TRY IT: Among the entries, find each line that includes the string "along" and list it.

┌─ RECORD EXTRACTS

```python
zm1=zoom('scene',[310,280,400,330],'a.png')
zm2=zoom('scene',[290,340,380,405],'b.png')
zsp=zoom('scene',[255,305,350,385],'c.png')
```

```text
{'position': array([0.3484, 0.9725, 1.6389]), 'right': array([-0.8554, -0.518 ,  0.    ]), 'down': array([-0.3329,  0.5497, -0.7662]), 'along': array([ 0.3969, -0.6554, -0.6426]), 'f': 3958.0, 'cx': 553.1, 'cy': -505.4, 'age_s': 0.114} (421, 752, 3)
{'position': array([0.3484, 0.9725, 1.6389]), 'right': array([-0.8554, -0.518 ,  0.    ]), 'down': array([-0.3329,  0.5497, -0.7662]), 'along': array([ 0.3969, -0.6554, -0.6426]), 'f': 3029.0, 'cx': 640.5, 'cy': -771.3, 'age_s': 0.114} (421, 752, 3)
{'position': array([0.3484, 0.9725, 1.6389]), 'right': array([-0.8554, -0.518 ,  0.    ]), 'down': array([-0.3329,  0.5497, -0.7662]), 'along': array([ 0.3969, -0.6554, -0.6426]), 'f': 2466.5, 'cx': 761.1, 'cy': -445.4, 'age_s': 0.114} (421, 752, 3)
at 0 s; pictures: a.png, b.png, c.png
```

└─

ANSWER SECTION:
{'position': array([0.3484, 0.9725, 1.6389]), 'right': array([-0.8554, -0.518 ,  0.    ]), 'down': array([-0.3329,  0.5497, -0.7662]), 'along': array([ 0.3969, -0.6554, -0.6426]), 'f': 3958.0, 'cx': 553.1, 'cy': -505.4, 'age_s': 0.114} (421, 752, 3)
{'position': array([0.3484, 0.9725, 1.6389]), 'right': array([-0.8554, -0.518 ,  0.    ]), 'down': array([-0.3329,  0.5497, -0.7662]), 'along': array([ 0.3969, -0.6554, -0.6426]), 'f': 3029.0, 'cx': 640.5, 'cy': -771.3, 'age_s': 0.114} (421, 752, 3)
{'position': array([0.3484, 0.9725, 1.6389]), 'right': array([-0.8554, -0.518 ,  0.    ]), 'down': array([-0.3329,  0.5497, -0.7662]), 'along': array([ 0.3969, -0.6554, -0.6426]), 'f': 2466.5, 'cx': 761.1, 'cy': -445.4, 'age_s': 0.114} (421, 752, 3)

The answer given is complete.